Rarely do we see wounds in the process of healing. I’m not sure if its because we feel too much shame to let anyone see a process as intimate as overcoming hurt or if its because even when we muster the courage to share our still incomplete healing people still reflexively look away. Brene' Brown

This has been a process, one I am fully participating in, but it has been messy and ugly and painful. Brown says, “We much prefer stories about falling and rising to be inspirational and sanitized.” Well, mine is neither!

Our culture likes to avoid pain because many of us have never been given the tools to work through difficulties in life and come out the other end of the process healed, whole and healthy! Or worse, we see having pain as a sign of not trusting God… what a load of crap! - Kris Vallotton

This happened in December and I’m still rising. I told someone yesterday, “I haven’t risen yet, but I’m sitting up now.” This time I’m going to let the pain have its process and allow healing to fully come. Despite the push to be over it already. I will press in, learn, grow and heal. Religion will not rescue me this time, only the hard work here on the floor. The wrestling with who I am and what I believe and sometimes with the One who made me. Despite my anger and wrestling, I found the words of Jesus, “Blessed are they who mourn, for they shall be comforted,” to come fully alive. Grief has been a huge part of this process and a vital one. No one likes to grieve, but it’s necessary.

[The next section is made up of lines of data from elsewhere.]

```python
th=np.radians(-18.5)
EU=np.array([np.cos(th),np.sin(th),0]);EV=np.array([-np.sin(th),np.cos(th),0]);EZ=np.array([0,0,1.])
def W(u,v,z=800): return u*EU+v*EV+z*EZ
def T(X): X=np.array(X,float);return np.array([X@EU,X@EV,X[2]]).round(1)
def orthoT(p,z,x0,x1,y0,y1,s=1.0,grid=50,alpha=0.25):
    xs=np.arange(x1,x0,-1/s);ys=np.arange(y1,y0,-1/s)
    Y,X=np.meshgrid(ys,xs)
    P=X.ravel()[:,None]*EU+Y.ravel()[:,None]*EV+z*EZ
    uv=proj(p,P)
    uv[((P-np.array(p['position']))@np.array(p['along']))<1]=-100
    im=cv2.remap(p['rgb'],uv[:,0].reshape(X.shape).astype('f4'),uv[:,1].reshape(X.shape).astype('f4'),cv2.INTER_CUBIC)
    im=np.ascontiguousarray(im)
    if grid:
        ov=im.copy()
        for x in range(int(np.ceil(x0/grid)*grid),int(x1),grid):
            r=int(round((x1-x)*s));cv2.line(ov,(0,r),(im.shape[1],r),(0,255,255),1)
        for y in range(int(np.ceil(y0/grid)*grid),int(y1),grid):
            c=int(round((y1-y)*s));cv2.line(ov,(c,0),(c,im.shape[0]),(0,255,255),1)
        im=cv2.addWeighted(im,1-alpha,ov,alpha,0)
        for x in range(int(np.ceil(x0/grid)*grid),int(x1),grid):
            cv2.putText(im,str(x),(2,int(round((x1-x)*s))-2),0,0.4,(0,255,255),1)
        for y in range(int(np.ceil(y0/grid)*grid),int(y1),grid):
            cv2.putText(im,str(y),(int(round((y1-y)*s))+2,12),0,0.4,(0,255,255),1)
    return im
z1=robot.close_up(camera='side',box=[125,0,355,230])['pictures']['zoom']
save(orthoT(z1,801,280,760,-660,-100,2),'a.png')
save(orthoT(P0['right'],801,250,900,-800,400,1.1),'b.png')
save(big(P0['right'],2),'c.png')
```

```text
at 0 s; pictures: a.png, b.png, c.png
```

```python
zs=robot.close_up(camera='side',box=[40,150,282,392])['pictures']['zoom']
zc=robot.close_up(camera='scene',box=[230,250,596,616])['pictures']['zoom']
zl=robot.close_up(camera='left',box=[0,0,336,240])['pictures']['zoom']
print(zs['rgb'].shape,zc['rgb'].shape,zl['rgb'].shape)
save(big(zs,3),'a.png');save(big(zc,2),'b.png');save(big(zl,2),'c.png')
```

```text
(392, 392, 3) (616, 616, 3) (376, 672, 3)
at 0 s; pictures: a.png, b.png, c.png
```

I refuse to be afraid of pain anymore, that has only led to repeating this ugly cycle. I will lay, sit or kneel on the floor as He does His perfect work. For years the process has been started and halted, but there was no lasting freedom in that.

What’s left is a walking zombie, a bandaged-yet-sick heart, and a soul that never prospers! - Kris Vallotton

I won’t go so far as to say I was a walking zombie, but I kept being yanked back into the process and it was hideous. I’d rather have ugly for a while in the process than ugly in the long term because I avoided the process.

Three months ago I couldn't say I was grateful for this season, but today I can tell you it has changed me in important ways. Pain can make or break us and this time I am allowing pain to be the catalyst for necessary change.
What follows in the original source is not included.